Whether it’s for one month or one year, choosing to travel full time is an increasingly popular way to see the world. And it’s more common than you might think – momondo recently surveyed* travellers across Europe and found that 53% have travelled for more than one month at a time.
Whether it’s taking a gap year between studies or a break from work for a while, or whether it’s to explore a new culture and learn new things about yourself every day – there are many different reasons people choose to travel for an extended amount of time. Of those survey respondents who have travelled for more than one month at a time, most went to expand their horizons (28%) or to experience new cultures (28%). Some travellers also went to get away from day-to-day life (22%) or take a break from their job (14%), or simply to meet new people (9%).
Whatever your reason, if you’re thinking about taking some time off to travel, there are a few things to consider before you decide to head off on your trip of a lifetime. We’ve collected advice from some of our in-house and expert trusted travellers who have done the whole full-time-traveller thing, to share with you their best tips for travelling full time.
Take care of things at home first
Before jetting off on a months long adventure, consider the everyday costs you need to take care of at home first. What will you do with your apartment? Are there any subscriptions (phone, internet, etc) you need to put on hold while you’re gone? What about any student loans? Tie up the loose ends at home first and make sure you have no running costs before you leave for your trip.
When it comes to budgets, aim high
It’s always better to be safe than sorry, so budget for higher expenses than you originally expected.
Do the research first – find out the local costs of transportation, accommodation and meals in the countries or cities you plan to visit and come up with an estimate of how much you think you will realistically spend. Of those travellers in momondo’s travel survey who said they travelled for more than one month at a time, the overall most common monthly budget was €1000 – €1500 (£870- £1300).
Once you have a general idea of your budget, increase it to an amount that you are comfortable with. You never know what’s going to happen during your travels and if there’s a mishap that leaves you needing to spend extra cash, you’ll be happy to have the extra money and will be prepared to pay for things if necessary.
Don’t over plan
Rather than trying to schedule every hour of every day before you leave, consider leaving some leeway for spontaneity, so you can change or extend your itinerary along the way. Plan just enough so that you feel comfortable (perhaps some of the flights and any tours that need to be booked in advance), but don’t over-commit to pre-booked transportation and accommodation for every step of the way.
Leaving some gaps in your plan will give you the freedom to stay longer somewhere or visit a new place that sparks your interest as you continue to travel and explore.
Make some time to travel solo
While travelling with your partner or a great group of friends certainly has its own set of benefits, don’t wait around for someone else to join you if you really do want to travel. You’re much less likely to find the time to go if you’re always trying to sync up schedules and wait for others to confirm their plans. Solo travel allows you to get to know yourself better, gain confidence and have unique experiences that you might not have had when travelling with others.
Go with the flow
No matter what you are planning, at some point in your trip something will come up that you didn’t expect or plan for. Whether it’s a spontaneous trip to a nearby country or a once-in-a-lifetime dining experience you can’t say no to, you will probably end up doing something that you could never have planned for before you left. So be flexible while you travel and be open to any new adventures that come your way.

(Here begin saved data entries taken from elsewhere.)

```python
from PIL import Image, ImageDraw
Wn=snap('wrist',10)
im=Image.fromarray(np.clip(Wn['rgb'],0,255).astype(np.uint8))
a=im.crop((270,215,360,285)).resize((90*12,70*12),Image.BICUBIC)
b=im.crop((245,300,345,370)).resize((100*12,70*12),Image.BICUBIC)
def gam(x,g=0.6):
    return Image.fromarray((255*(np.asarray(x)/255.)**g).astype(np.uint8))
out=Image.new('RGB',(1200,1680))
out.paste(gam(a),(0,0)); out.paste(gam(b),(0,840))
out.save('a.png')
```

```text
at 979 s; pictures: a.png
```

Don’t get caught up in the small things
Depending on where you go and for how long you will be travelling, there is bound to be a time when things might not be as perfect as you would want them. In many off the beaten path destinations, there won’t always be the same comforts as there are at home – maybe you won’t always have clean hot showers or unlimited high-speed Wi-Fi, but try to enjoy the simple things in life. Know what you’re getting into and tag along for the journey.
If you’re planning to work and travel
It’s becoming increasingly more popular to work while travelling, either by becoming a freelancer or working full time remotely for a company. But travelling as a digital nomad is slightly more complicated than travelling for leisure. Most likely, you’ll need better accommodation with constant access to high-speed internet, which could be more expensive. You’ll also need a lot of discipline and commitment to your work schedule to complete all your tasks on time, which could get in the way of sipping on margaritas on the beach all day.

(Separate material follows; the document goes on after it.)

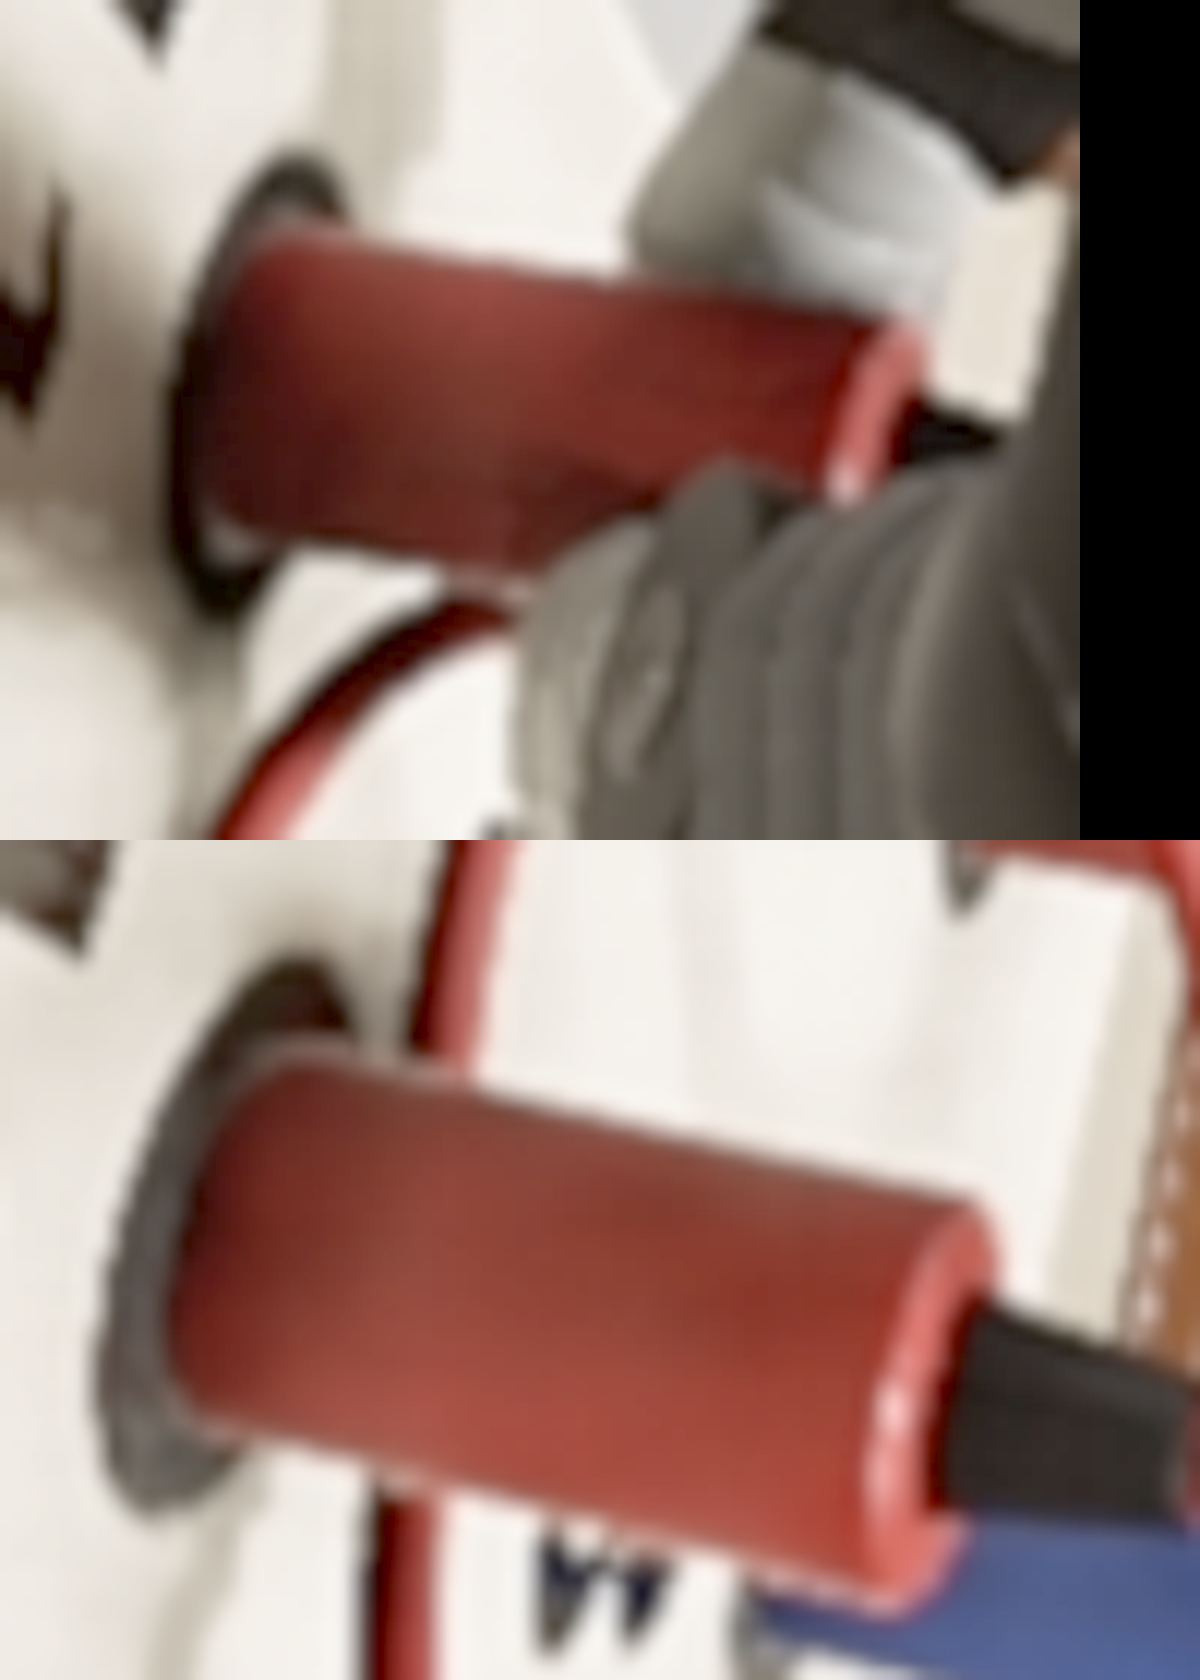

Evaluate all the pros and cons of working as a digital nomad before you dive in head first to the world of work and travel.
If you’re thinking about it, just do it
There is no perfect time to travel. You’re always going to have commitments, jobs, friends and family you don’t to want to leave, but if you’re thinking about travelling, make it a priority and do it sooner rather than later. The longer you wait, the more entrenched you’ll get in the city you’re living in, your job and your relationships – and the less willing you’ll be to leave it all for an extended period of time.
The longer you put it off the more reasons you’ll find to convince yourself not to go. Quitting your job or taking a break from your studies to travel is not the end of the world, and at some point in the future, you will regret not taking the trip. So don’t overthink it, just go.